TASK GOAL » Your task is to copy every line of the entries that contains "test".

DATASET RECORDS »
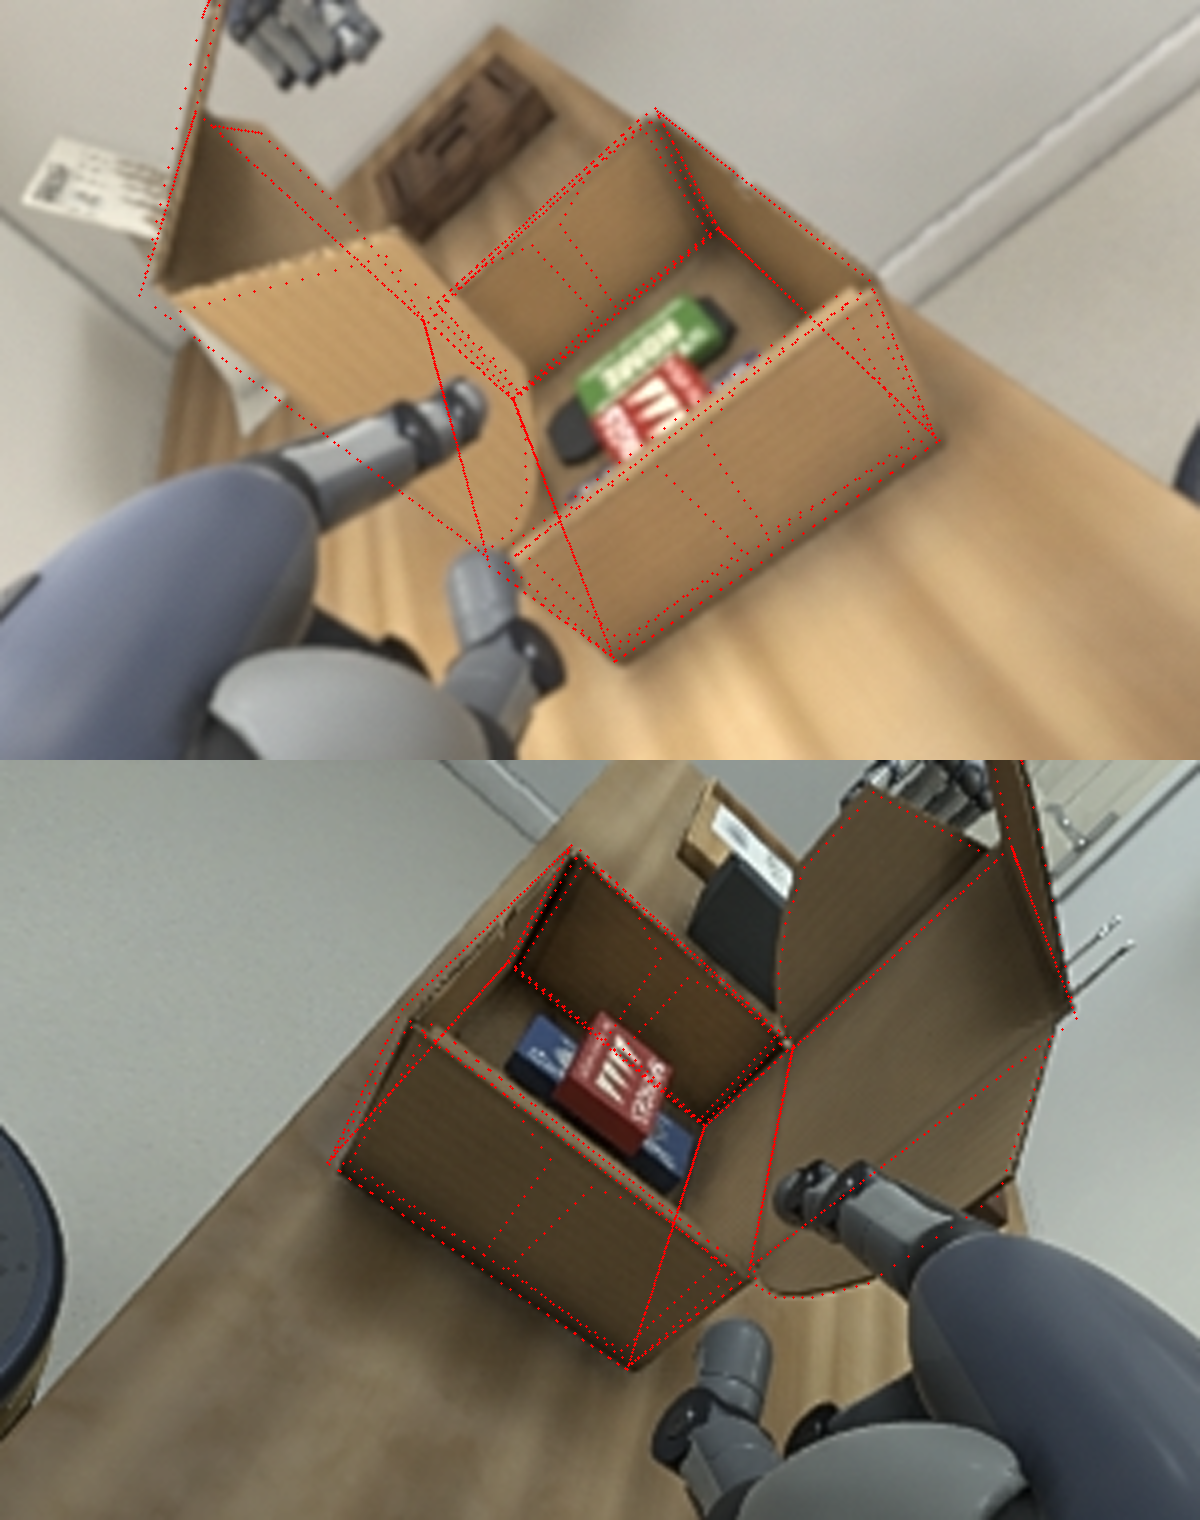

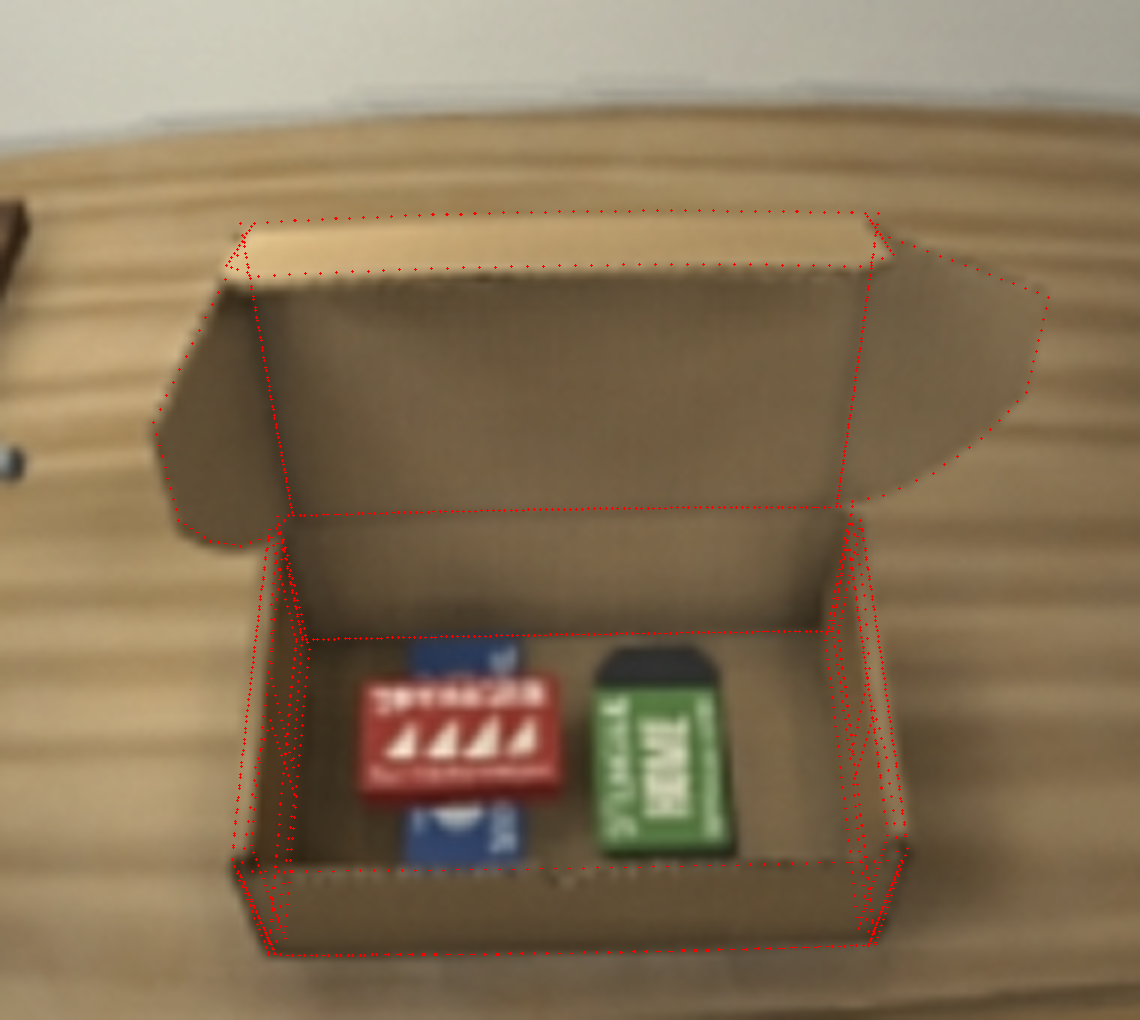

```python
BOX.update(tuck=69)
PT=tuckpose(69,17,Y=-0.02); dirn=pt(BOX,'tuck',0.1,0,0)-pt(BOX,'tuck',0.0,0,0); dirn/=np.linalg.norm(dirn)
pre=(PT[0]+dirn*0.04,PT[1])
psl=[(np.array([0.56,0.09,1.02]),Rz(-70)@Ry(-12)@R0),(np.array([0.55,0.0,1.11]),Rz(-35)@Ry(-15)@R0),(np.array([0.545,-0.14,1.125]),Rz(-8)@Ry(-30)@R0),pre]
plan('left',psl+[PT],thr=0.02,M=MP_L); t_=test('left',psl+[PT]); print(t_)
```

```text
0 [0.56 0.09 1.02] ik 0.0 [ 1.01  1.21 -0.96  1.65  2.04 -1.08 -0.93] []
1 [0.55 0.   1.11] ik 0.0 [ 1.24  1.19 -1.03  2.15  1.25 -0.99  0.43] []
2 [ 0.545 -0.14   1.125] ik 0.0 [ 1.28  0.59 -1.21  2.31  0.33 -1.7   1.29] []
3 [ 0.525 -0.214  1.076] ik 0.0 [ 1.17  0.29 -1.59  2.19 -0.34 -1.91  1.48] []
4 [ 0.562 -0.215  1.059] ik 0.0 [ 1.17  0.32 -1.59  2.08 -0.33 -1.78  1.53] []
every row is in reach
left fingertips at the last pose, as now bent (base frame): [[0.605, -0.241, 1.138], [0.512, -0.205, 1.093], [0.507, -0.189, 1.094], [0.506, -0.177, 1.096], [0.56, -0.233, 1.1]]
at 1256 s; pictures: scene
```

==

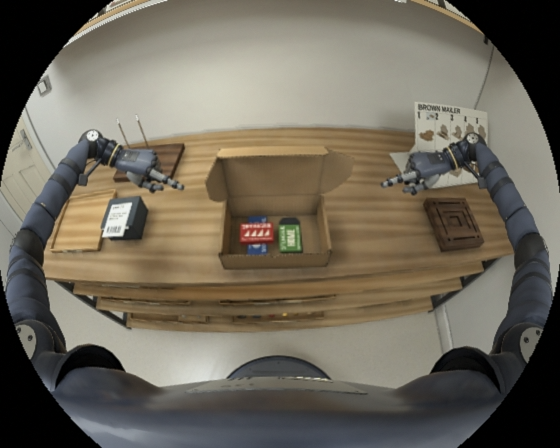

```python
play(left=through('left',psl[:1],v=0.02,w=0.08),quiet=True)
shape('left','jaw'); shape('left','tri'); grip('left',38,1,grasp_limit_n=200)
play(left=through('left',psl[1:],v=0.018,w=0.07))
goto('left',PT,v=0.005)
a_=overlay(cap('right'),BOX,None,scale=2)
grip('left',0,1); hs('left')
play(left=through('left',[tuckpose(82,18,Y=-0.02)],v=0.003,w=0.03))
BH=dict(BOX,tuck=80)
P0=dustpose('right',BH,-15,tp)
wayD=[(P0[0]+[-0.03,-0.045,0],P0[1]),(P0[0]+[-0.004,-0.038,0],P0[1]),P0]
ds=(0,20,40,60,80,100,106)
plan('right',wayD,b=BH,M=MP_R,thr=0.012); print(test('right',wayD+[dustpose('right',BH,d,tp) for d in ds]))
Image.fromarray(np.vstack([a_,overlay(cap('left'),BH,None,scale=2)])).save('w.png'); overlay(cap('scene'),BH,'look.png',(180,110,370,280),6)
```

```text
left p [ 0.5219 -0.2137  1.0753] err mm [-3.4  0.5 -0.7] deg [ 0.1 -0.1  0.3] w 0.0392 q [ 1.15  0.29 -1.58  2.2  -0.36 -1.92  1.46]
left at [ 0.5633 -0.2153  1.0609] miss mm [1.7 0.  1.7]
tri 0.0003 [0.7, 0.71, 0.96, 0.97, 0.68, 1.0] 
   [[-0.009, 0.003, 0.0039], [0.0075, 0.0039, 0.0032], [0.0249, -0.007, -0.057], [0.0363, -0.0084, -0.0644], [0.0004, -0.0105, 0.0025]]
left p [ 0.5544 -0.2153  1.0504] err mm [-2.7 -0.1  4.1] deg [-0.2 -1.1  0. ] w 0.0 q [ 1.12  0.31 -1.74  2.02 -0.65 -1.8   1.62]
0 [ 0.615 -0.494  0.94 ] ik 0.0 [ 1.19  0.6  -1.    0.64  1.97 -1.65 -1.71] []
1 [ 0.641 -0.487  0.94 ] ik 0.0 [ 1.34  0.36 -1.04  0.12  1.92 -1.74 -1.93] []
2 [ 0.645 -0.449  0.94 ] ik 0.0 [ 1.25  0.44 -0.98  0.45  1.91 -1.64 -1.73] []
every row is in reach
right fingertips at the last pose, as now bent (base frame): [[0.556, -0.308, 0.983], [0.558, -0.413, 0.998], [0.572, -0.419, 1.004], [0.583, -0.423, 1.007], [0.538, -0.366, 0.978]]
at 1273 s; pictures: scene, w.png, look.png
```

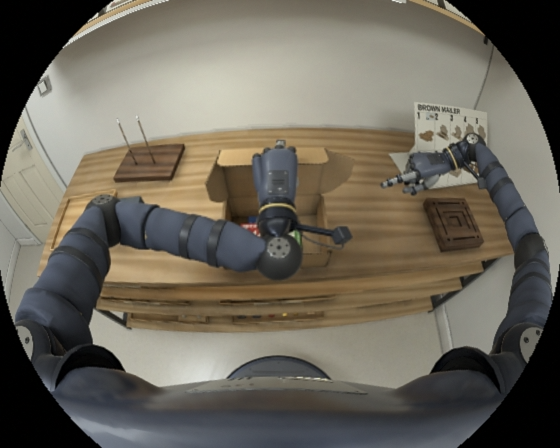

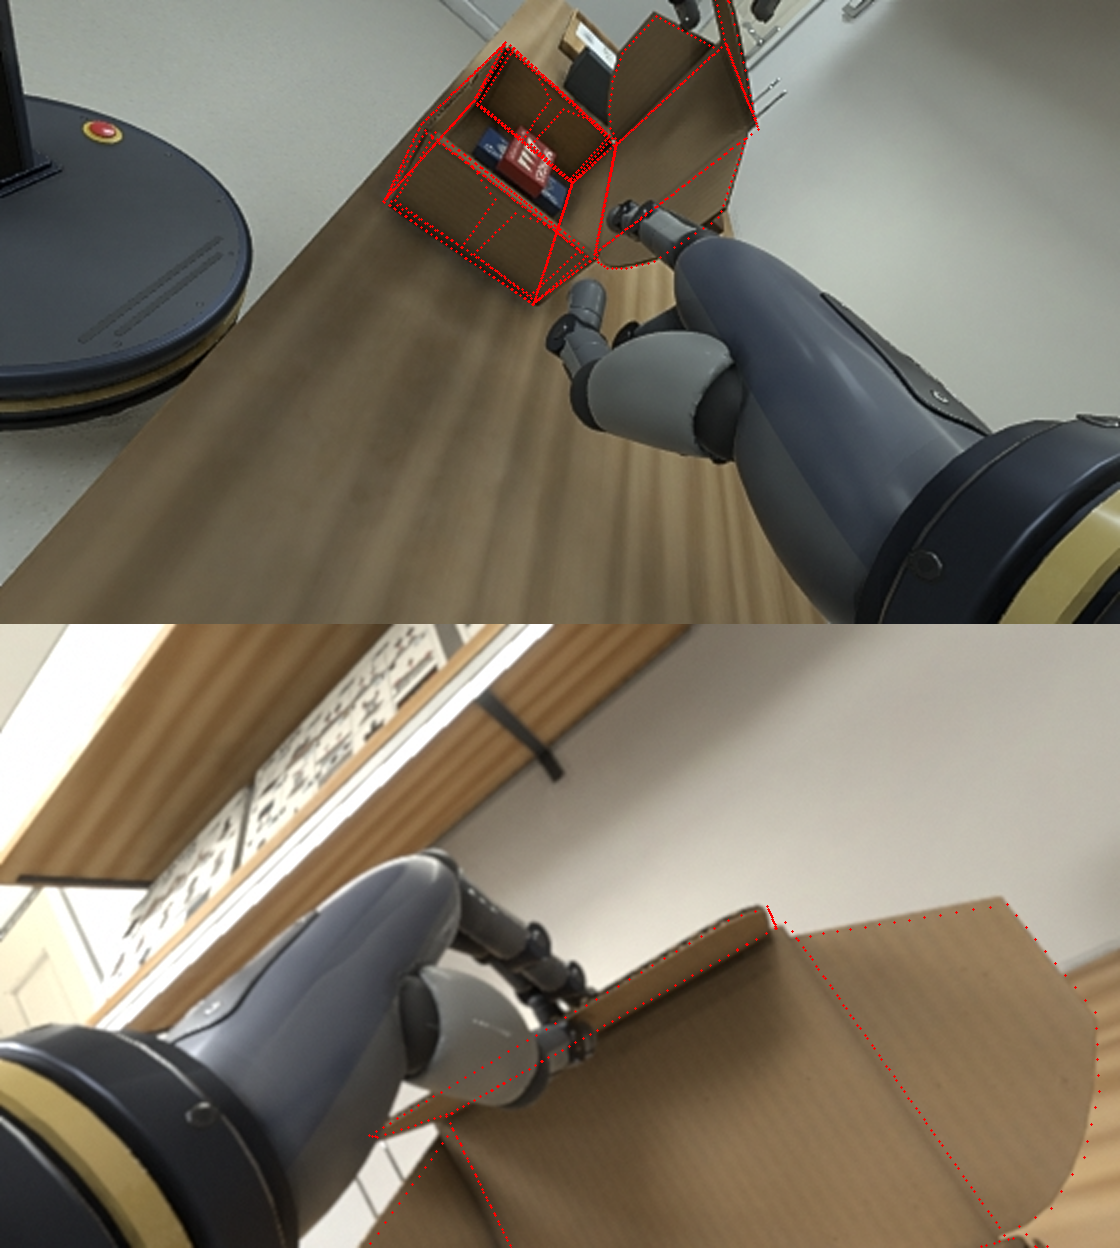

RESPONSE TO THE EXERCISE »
plan('left',psl+[PT],thr=0.02,M=MP_L); t_=test('left',psl+[PT]); print(t_)
plan('right',wayD,b=BH,M=MP_R,thr=0.012); print(test('right',wayD+[dustpose('right',BH,d,tp) for d in ds]))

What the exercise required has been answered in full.